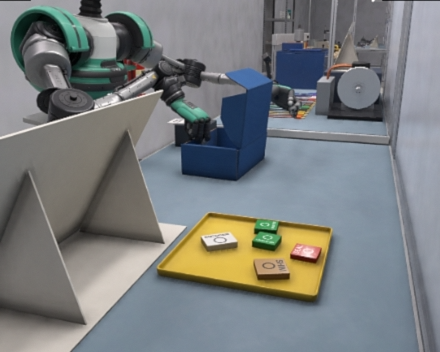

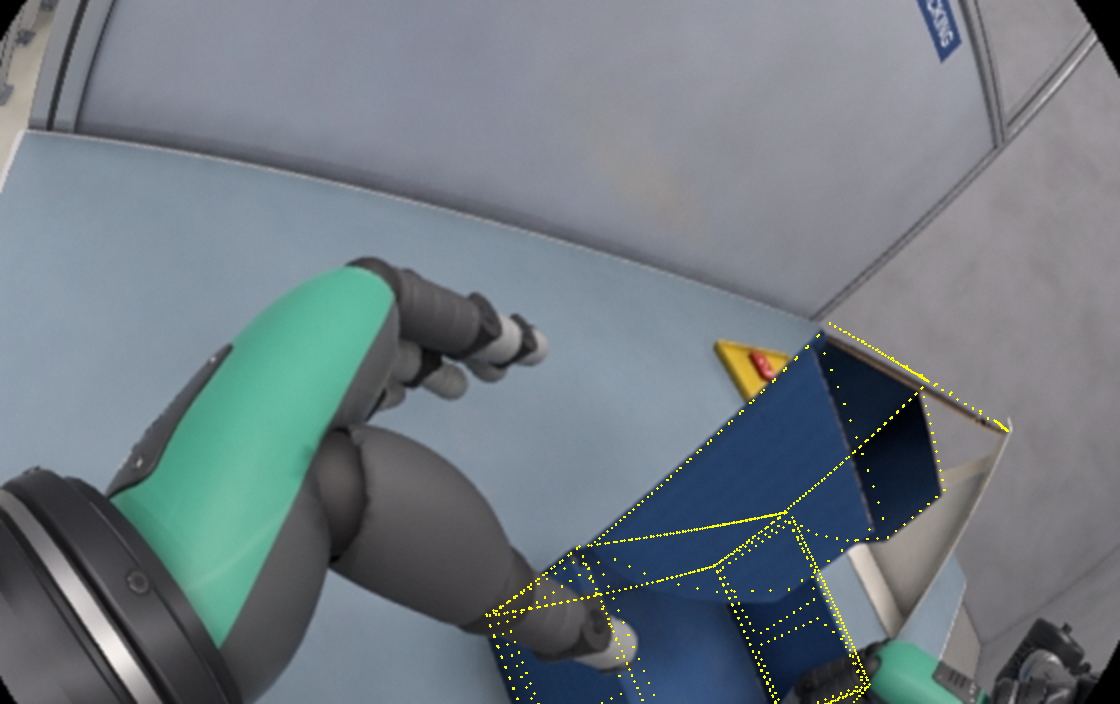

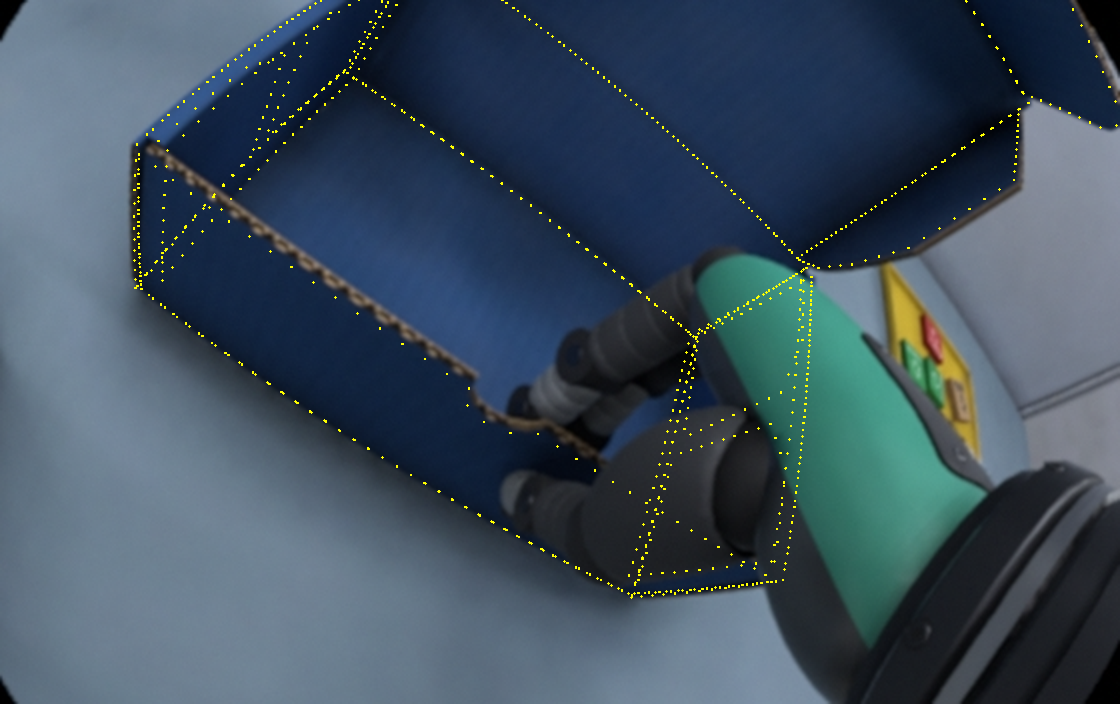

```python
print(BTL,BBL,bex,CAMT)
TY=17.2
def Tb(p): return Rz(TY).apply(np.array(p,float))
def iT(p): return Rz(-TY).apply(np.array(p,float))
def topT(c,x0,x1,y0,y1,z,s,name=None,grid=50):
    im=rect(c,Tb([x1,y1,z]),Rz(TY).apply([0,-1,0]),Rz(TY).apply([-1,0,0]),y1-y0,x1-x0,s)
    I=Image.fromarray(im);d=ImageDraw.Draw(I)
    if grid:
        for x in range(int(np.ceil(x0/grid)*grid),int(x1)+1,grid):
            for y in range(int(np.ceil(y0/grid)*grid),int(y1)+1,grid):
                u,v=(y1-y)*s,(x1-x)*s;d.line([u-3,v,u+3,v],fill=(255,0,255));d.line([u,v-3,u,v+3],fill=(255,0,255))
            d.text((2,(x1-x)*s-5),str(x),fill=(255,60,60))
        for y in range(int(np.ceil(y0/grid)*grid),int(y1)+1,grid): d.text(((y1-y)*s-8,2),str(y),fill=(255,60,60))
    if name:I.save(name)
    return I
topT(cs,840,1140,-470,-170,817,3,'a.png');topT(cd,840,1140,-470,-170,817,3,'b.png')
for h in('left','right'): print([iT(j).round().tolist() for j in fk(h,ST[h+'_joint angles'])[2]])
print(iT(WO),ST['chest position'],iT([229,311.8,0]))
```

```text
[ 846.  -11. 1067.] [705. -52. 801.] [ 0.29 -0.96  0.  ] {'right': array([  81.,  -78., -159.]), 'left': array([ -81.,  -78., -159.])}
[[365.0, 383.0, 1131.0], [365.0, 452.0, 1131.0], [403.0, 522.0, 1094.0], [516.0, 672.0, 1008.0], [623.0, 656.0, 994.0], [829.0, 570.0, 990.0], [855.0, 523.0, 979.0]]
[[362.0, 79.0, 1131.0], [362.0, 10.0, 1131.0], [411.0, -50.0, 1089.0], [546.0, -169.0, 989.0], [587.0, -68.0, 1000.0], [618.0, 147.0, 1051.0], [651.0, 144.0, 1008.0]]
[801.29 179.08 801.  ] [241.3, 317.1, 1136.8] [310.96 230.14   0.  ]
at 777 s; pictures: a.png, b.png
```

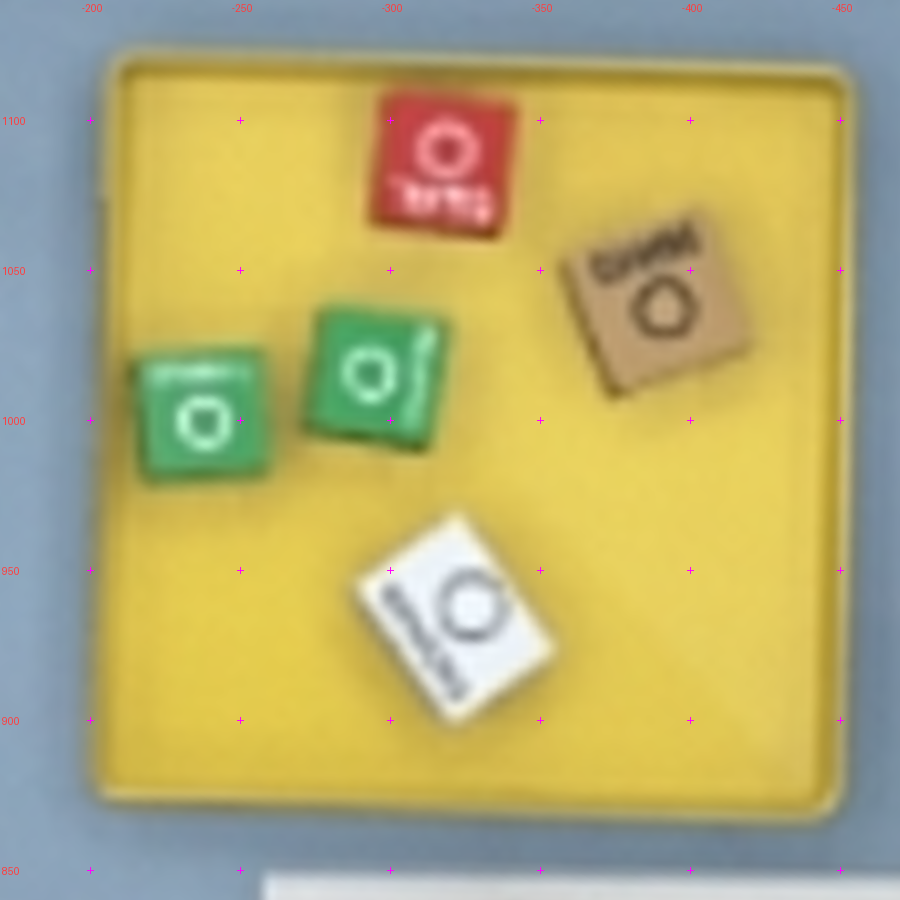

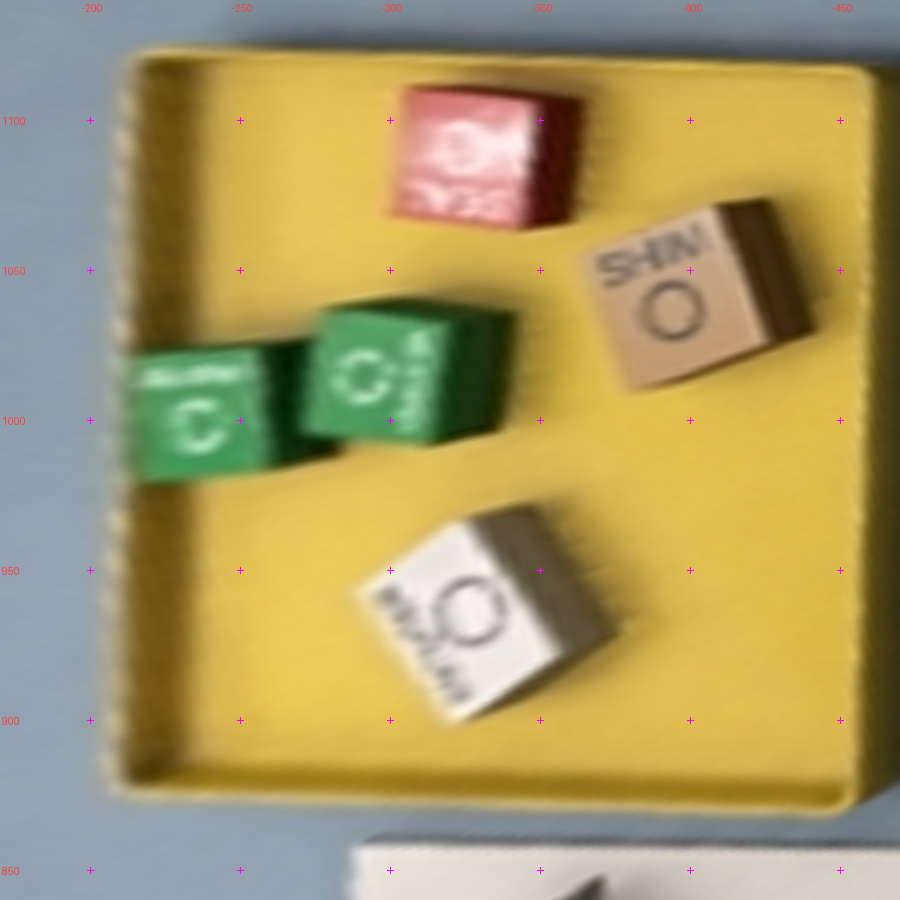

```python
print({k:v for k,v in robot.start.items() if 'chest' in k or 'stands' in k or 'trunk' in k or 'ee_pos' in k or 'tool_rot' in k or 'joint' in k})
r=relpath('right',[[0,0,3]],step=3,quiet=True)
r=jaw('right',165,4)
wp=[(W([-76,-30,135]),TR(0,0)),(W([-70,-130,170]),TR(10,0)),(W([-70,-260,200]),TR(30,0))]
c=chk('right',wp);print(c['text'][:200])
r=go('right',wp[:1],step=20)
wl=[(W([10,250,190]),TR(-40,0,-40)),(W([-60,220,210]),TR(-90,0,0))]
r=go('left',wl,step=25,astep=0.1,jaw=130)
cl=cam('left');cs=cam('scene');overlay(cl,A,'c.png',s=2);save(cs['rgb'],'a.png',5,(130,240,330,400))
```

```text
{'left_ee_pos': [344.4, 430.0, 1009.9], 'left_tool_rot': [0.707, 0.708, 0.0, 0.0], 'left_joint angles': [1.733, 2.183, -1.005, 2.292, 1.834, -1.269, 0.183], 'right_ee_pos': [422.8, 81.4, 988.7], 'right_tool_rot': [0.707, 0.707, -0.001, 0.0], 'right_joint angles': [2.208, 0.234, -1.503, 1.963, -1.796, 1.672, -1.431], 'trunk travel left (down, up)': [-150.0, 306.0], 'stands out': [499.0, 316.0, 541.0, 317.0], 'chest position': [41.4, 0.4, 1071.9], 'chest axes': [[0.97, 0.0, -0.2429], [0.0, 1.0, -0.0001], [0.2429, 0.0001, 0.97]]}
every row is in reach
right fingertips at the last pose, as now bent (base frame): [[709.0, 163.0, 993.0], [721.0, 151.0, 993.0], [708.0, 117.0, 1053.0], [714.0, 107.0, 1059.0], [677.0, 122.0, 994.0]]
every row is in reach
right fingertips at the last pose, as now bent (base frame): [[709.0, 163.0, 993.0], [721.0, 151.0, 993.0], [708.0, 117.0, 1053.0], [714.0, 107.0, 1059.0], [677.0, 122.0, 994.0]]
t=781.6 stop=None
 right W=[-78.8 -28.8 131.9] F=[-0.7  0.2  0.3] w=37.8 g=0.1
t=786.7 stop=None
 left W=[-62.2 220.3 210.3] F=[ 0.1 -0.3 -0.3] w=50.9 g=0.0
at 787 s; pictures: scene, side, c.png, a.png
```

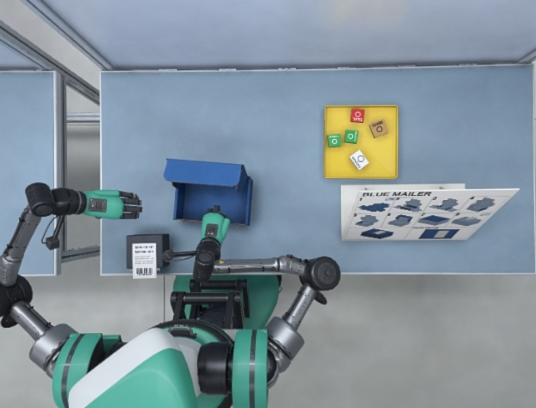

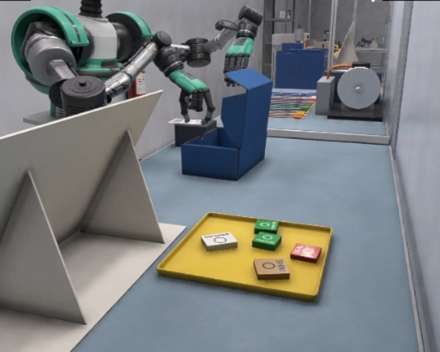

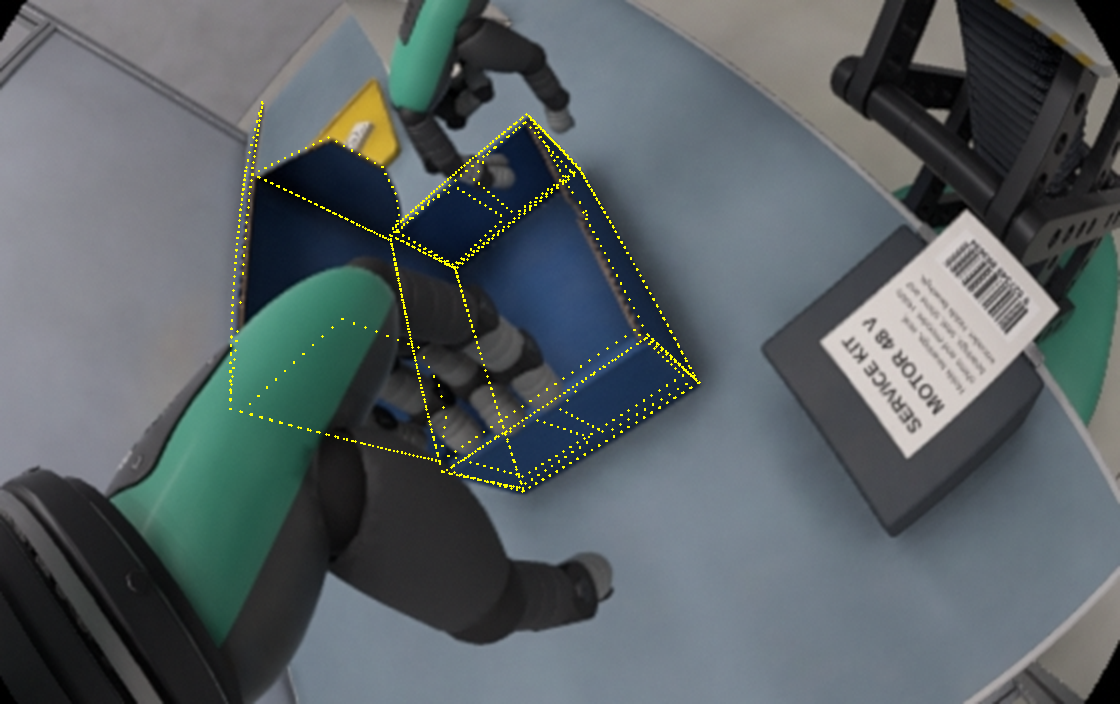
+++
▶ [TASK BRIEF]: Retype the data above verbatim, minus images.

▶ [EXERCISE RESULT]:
```python
print(BTL,BBL,bex,CAMT)
TY=17.2
def Tb(p): return Rz(TY).apply(np.array(p,float))
def iT(p): return Rz(-TY).apply(np.array(p,float))
def topT(c,x0,x1,y0,y1,z,s,name=None,grid=50):
    im=rect(c,Tb([x1,y1,z]),Rz(TY).apply([0,-1,0]),Rz(TY).apply([-1,0,0]),y1-y0,x1-x0,s)
    I=Image.fromarray(im);d=ImageDraw.Draw(I)
    if grid:
        for x in range(int(np.ceil(x0/grid)*grid),int(x1)+1,grid):
            for y in range(int(np.ceil(y0/grid)*grid),int(y1)+1,grid):
                u,v=(y1-y)*s,(x1-x)*s;d.line([u-3,v,u+3,v],fill=(255,0,255));d.line([u,v-3,u,v+3],fill=(255,0,255))
            d.text((2,(x1-x)*s-5),str(x),fill=(255,60,60))
        for y in range(int(np.ceil(y0/grid)*grid),int(y1)+1,grid): d.text(((y1-y)*s-8,2),str(y),fill=(255,60,60))
    if name:I.save(name)
    return I
topT(cs,840,1140,-470,-170,817,3,'a.png');topT(cd,840,1140,-470,-170,817,3,'b.png')
for h in('left','right'): print([iT(j).round().tolist() for j in fk(h,ST[h+'_joint angles'])[2]])
print(iT(WO),ST['chest position'],iT([229,311.8,0]))
```

```text
[ 846.  -11. 1067.] [705. -52. 801.] [ 0.29 -0.96  0.  ] {'right': array([  81.,  -78., -159.]), 'left': array([ -81.,  -78., -159.])}
[[365.0, 383.0, 1131.0], [365.0, 452.0, 1131.0], [403.0, 522.0, 1094.0], [516.0, 672.0, 1008.0], [623.0, 656.0, 994.0], [829.0, 570.0, 990.0], [855.0, 523.0, 979.0]]
[[362.0, 79.0, 1131.0], [362.0, 10.0, 1131.0], [411.0, -50.0, 1089.0], [546.0, -169.0, 989.0], [587.0, -68.0, 1000.0], [618.0, 147.0, 1051.0], [651.0, 144.0, 1008.0]]
[801.29 179.08 801.  ] [241.3, 317.1, 1136.8] [310.96 230.14   0.  ]
at 777 s; pictures: a.png, b.png
```



```python
print({k:v for k,v in robot.start.items() if 'chest' in k or 'stands' in k or 'trunk' in k or 'ee_pos' in k or 'tool_rot' in k or 'joint' in k})
r=relpath('right',[[0,0,3]],step=3,quiet=True)
r=jaw('right',165,4)
wp=[(W([-76,-30,135]),TR(0,0)),(W([-70,-130,170]),TR(10,0)),(W([-70,-260,200]),TR(30,0))]
c=chk('right',wp);print(c['text'][:200])
r=go('right',wp[:1],step=20)
wl=[(W([10,250,190]),TR(-40,0,-40)),(W([-60,220,210]),TR(-90,0,0))]
r=go('left',wl,step=25,astep=0.1,jaw=130)
cl=cam('left');cs=cam('scene');overlay(cl,A,'c.png',s=2);save(cs['rgb'],'a.png',5,(130,240,330,400))
```

```text
{'left_ee_pos': [344.4, 430.0, 1009.9], 'left_tool_rot': [0.707, 0.708, 0.0, 0.0], 'left_joint angles': [1.733, 2.183, -1.005, 2.292, 1.834, -1.269, 0.183], 'right_ee_pos': [422.8, 81.4, 988.7], 'right_tool_rot': [0.707, 0.707, -0.001, 0.0], 'right_joint angles': [2.208, 0.234, -1.503, 1.963, -1.796, 1.672, -1.431], 'trunk travel left (down, up)': [-150.0, 306.0], 'stands out': [499.0, 316.0, 541.0, 317.0], 'chest position': [41.4, 0.4, 1071.9], 'chest axes': [[0.97, 0.0, -0.2429], [0.0, 1.0, -0.0001], [0.2429, 0.0001, 0.97]]}
every row is in reach
right fingertips at the last pose, as now bent (base frame): [[709.0, 163.0, 993.0], [721.0, 151.0, 993.0], [708.0, 117.0, 1053.0], [714.0, 107.0, 1059.0], [677.0, 122.0, 994.0]]
every row is in reach
right fingertips at the last pose, as now bent (base frame): [[709.0, 163.0, 993.0], [721.0, 151.0, 993.0], [708.0, 117.0, 1053.0], [714.0, 107.0, 1059.0], [677.0, 122.0, 994.0]]
t=781.6 stop=None
 right W=[-78.8 -28.8 131.9] F=[-0.7  0.2  0.3] w=37.8 g=0.1
t=786.7 stop=None
 left W=[-62.2 220.3 210.3] F=[ 0.1 -0.3 -0.3] w=50.9 g=0.0
at 787 s; pictures: scene, side, c.png, a.png
```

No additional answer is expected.